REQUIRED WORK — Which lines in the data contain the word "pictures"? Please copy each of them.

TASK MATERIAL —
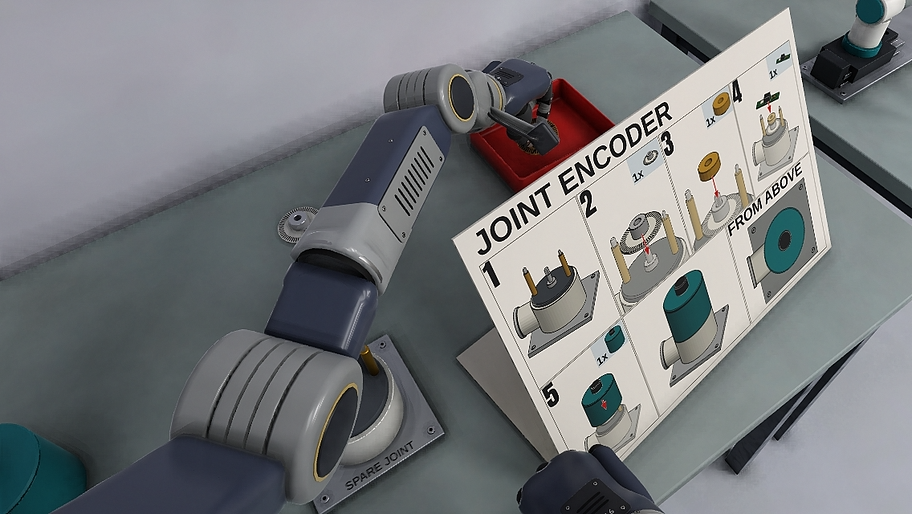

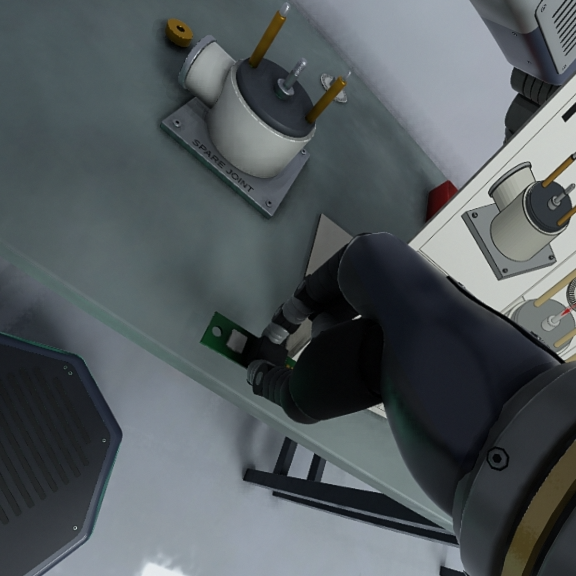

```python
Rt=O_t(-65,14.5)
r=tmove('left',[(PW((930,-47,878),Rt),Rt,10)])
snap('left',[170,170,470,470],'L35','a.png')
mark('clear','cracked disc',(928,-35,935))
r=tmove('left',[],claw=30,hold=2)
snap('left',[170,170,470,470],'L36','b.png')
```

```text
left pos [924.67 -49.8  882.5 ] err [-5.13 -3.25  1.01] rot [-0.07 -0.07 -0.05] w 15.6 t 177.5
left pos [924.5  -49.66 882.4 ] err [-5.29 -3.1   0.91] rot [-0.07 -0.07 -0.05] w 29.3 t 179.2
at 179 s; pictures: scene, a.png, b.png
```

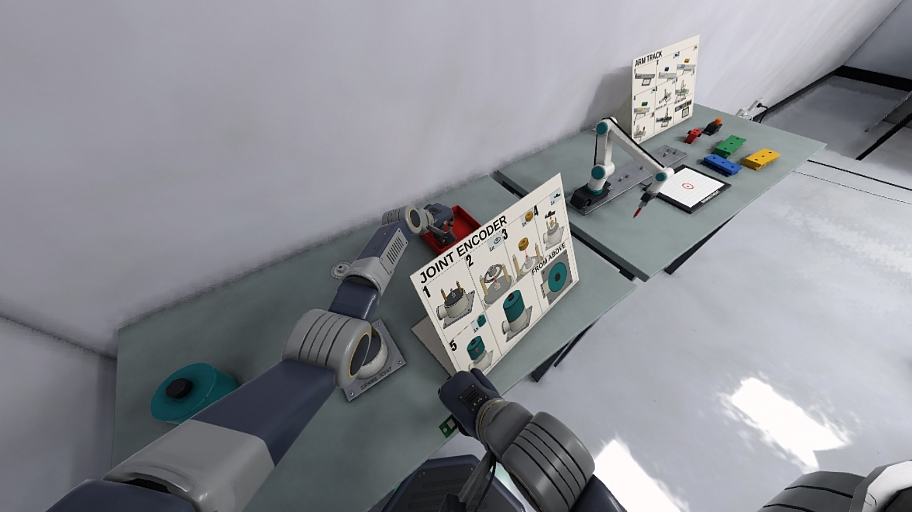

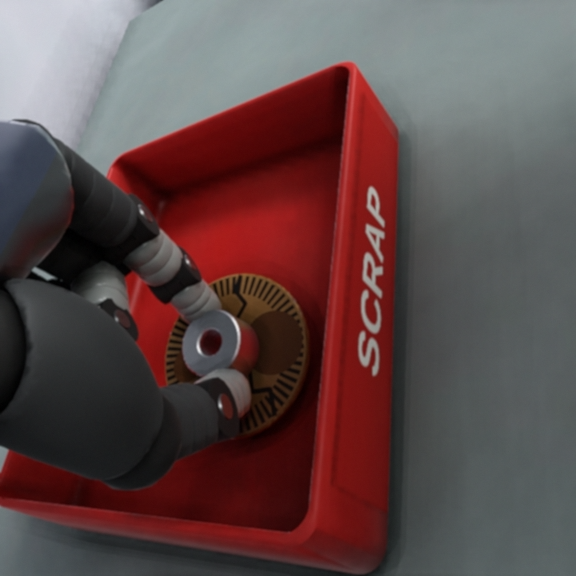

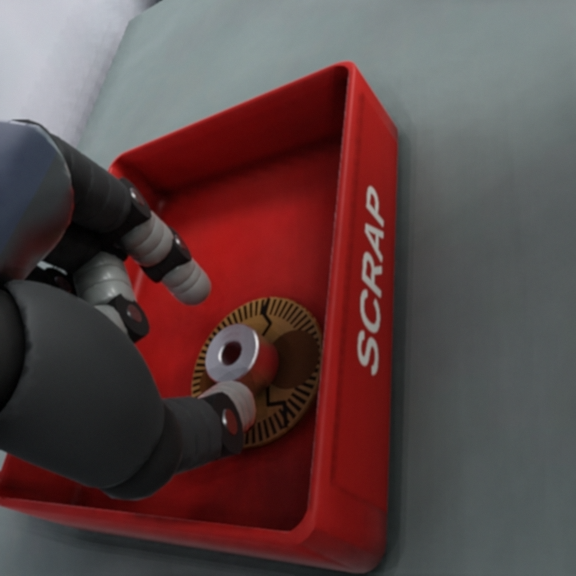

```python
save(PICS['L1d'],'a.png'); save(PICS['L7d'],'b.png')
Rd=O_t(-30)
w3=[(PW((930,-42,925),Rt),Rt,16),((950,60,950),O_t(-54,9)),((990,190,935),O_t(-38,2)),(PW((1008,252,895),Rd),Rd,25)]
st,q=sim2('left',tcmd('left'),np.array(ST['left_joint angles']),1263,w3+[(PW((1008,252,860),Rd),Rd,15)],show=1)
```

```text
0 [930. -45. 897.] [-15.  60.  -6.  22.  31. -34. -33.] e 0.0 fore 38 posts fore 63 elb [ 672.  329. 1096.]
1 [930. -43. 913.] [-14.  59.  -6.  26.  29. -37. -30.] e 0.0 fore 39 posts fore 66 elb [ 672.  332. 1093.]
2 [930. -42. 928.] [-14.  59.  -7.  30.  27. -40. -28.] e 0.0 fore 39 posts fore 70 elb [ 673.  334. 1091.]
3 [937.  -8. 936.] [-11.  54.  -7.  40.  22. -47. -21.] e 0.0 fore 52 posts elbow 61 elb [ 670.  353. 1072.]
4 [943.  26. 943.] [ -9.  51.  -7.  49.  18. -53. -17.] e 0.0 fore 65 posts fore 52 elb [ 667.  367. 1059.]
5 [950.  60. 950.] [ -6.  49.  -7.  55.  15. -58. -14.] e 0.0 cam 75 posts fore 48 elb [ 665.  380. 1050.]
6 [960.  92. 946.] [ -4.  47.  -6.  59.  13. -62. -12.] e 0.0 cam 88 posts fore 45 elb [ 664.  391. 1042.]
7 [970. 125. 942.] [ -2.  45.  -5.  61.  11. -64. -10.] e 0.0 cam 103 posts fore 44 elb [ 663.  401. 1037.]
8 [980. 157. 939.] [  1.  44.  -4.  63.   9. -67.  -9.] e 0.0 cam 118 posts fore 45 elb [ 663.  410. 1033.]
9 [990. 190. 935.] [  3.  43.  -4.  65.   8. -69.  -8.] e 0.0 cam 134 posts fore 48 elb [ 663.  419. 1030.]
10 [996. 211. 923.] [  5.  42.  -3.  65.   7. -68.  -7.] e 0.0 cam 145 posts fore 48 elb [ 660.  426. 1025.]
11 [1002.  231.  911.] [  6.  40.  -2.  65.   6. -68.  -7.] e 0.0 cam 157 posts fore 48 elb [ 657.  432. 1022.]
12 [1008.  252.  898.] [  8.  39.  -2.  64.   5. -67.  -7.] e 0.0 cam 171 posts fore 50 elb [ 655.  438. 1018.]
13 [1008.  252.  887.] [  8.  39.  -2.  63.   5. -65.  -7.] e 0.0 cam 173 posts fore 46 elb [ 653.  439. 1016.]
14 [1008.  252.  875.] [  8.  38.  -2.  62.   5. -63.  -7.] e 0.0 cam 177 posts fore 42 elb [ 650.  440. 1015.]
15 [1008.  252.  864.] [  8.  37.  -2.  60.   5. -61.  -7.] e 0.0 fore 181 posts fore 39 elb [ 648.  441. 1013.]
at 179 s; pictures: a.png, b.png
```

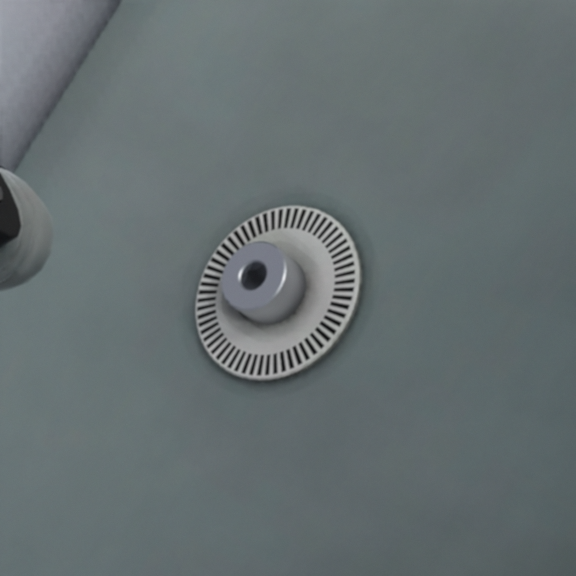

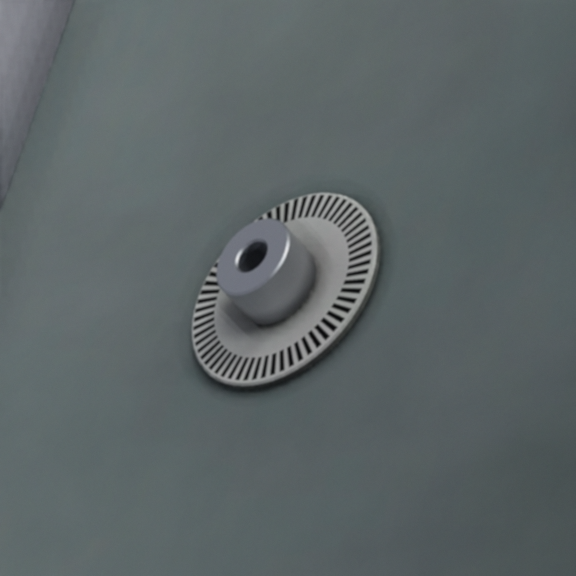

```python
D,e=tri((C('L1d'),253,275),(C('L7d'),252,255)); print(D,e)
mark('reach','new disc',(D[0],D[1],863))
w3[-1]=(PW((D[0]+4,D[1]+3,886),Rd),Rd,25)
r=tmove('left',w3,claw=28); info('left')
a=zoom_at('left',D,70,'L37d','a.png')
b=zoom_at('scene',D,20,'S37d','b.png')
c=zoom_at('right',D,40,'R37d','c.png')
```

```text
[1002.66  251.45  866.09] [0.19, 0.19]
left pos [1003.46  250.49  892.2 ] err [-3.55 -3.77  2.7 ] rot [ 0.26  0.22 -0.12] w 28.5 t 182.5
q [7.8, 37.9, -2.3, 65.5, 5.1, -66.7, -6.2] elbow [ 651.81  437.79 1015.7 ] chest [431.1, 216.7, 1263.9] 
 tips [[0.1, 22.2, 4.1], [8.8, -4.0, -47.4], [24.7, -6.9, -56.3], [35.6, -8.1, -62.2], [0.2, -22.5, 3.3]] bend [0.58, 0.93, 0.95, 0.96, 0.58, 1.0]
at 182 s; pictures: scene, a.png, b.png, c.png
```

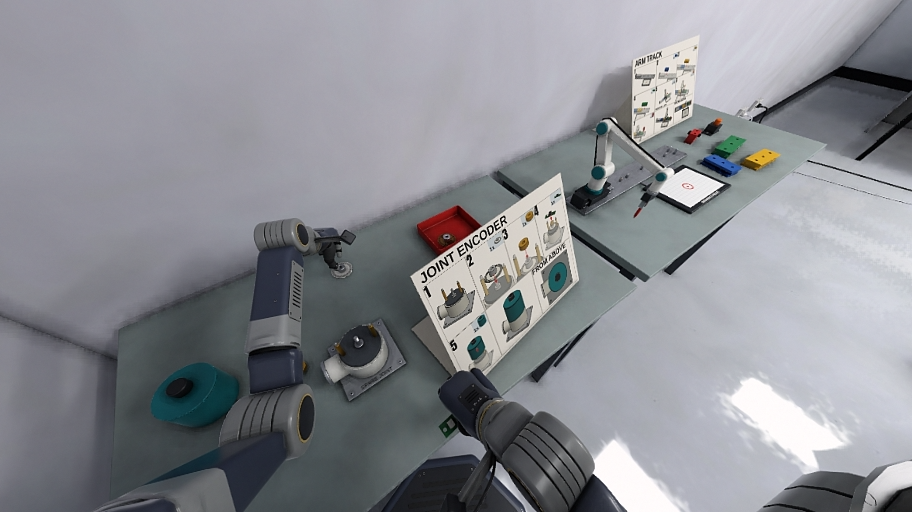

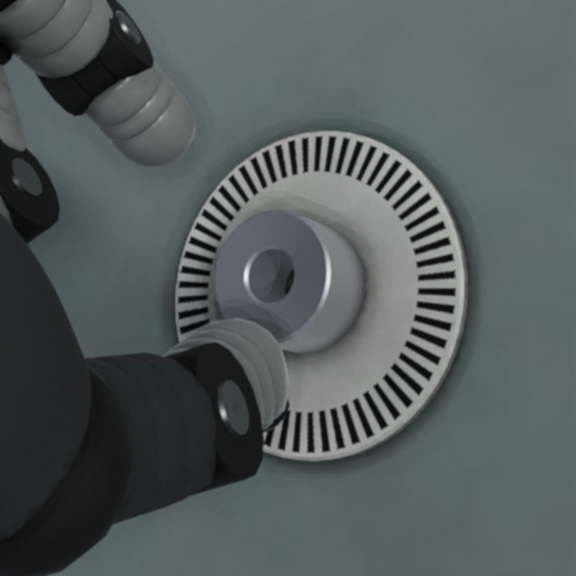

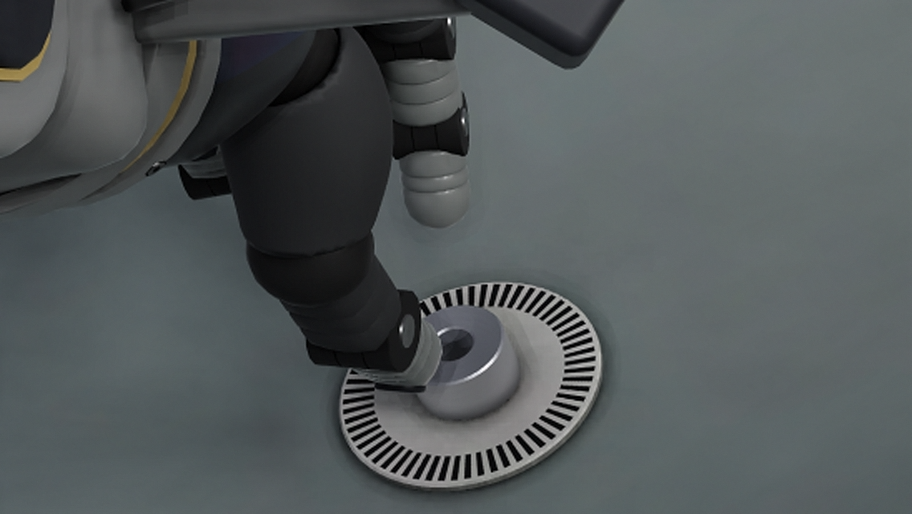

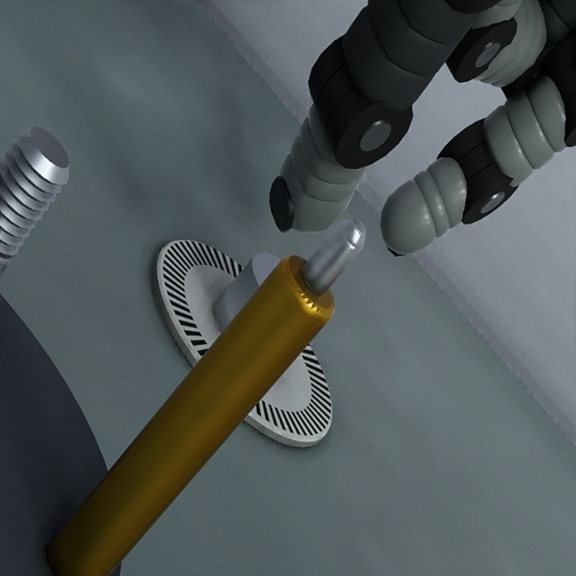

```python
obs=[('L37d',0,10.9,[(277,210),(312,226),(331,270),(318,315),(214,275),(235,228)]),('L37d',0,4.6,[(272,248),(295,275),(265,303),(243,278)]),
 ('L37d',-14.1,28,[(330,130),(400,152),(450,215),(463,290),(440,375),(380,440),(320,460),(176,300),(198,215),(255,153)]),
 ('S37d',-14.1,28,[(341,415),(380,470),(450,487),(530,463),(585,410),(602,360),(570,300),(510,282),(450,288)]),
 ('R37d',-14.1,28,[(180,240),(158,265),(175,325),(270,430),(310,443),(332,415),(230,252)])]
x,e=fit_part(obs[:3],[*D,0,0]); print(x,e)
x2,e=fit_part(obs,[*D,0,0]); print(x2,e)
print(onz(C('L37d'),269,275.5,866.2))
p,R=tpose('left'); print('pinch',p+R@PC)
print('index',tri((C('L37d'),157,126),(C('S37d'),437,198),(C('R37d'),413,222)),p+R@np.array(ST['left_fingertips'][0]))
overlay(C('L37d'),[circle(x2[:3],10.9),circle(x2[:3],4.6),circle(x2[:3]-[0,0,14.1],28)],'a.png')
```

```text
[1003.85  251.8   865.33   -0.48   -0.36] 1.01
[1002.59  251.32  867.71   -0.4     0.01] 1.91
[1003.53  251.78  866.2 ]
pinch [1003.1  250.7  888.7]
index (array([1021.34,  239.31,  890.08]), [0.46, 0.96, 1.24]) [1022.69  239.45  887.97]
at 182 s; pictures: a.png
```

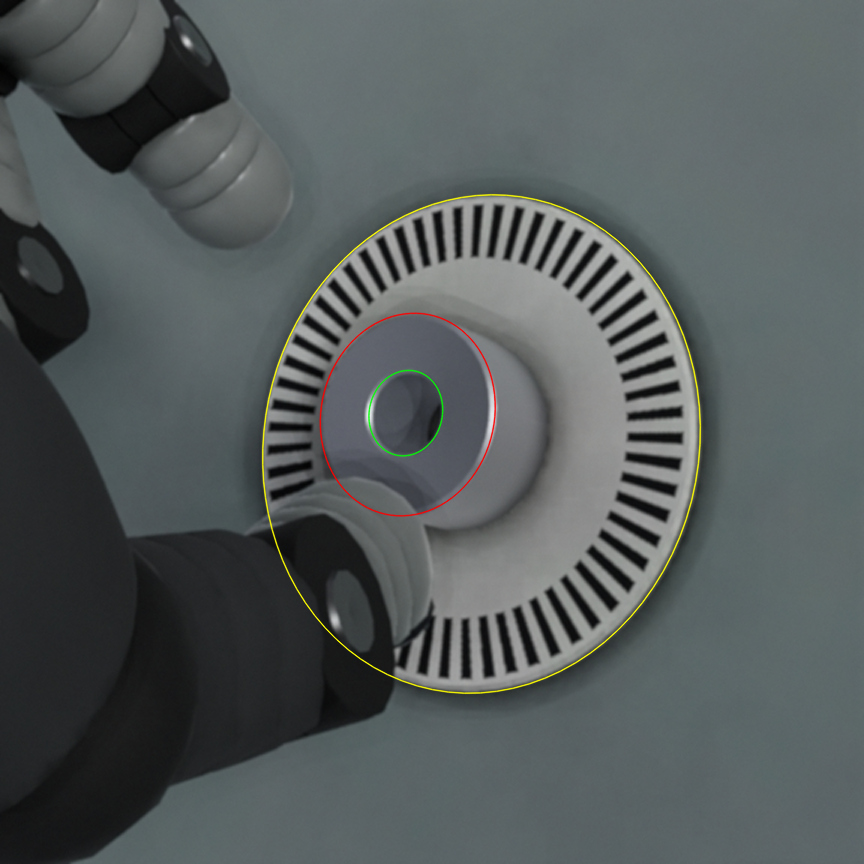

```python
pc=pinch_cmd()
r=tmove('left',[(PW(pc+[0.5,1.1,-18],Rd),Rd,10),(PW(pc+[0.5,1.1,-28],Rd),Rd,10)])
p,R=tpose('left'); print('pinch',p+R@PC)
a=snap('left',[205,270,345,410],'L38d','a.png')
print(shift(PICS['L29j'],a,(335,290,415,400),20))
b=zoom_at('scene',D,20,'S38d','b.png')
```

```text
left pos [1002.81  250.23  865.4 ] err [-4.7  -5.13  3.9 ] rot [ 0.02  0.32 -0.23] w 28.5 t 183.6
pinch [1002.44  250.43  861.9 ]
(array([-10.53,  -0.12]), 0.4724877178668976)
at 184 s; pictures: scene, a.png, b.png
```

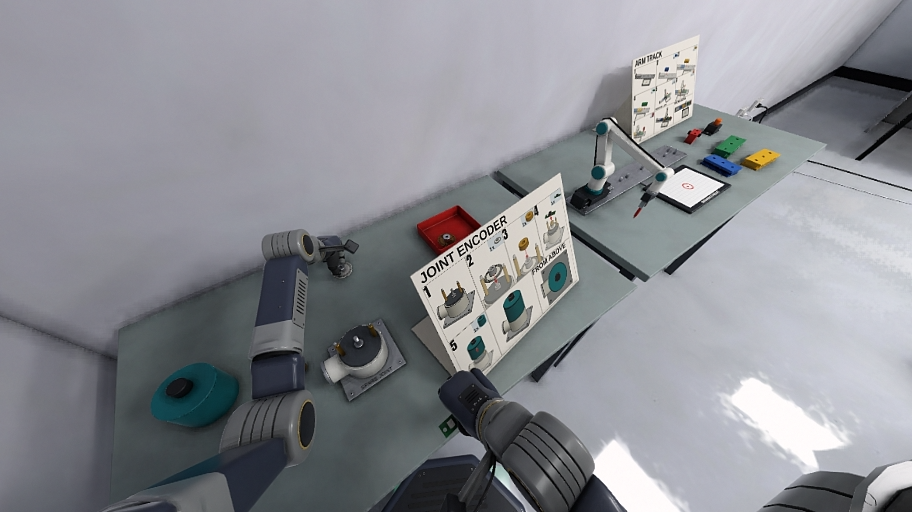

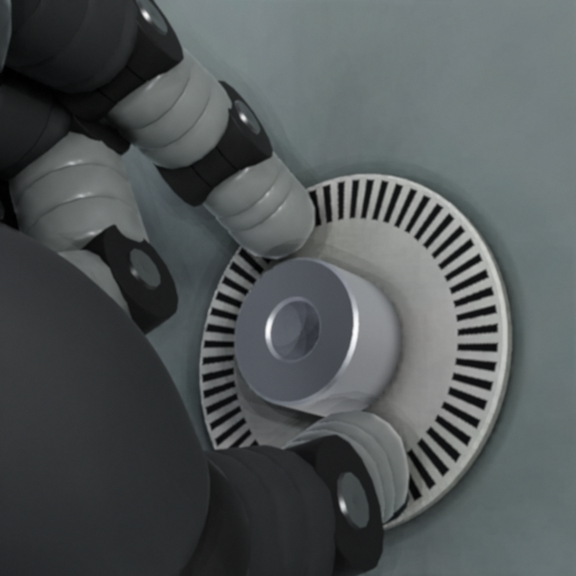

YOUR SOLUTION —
at 179 s; pictures: scene, a.png, b.png
at 179 s; pictures: a.png, b.png
at 182 s; pictures: scene, a.png, b.png, c.png
at 182 s; pictures: a.png
at 184 s; pictures: scene, a.png, b.png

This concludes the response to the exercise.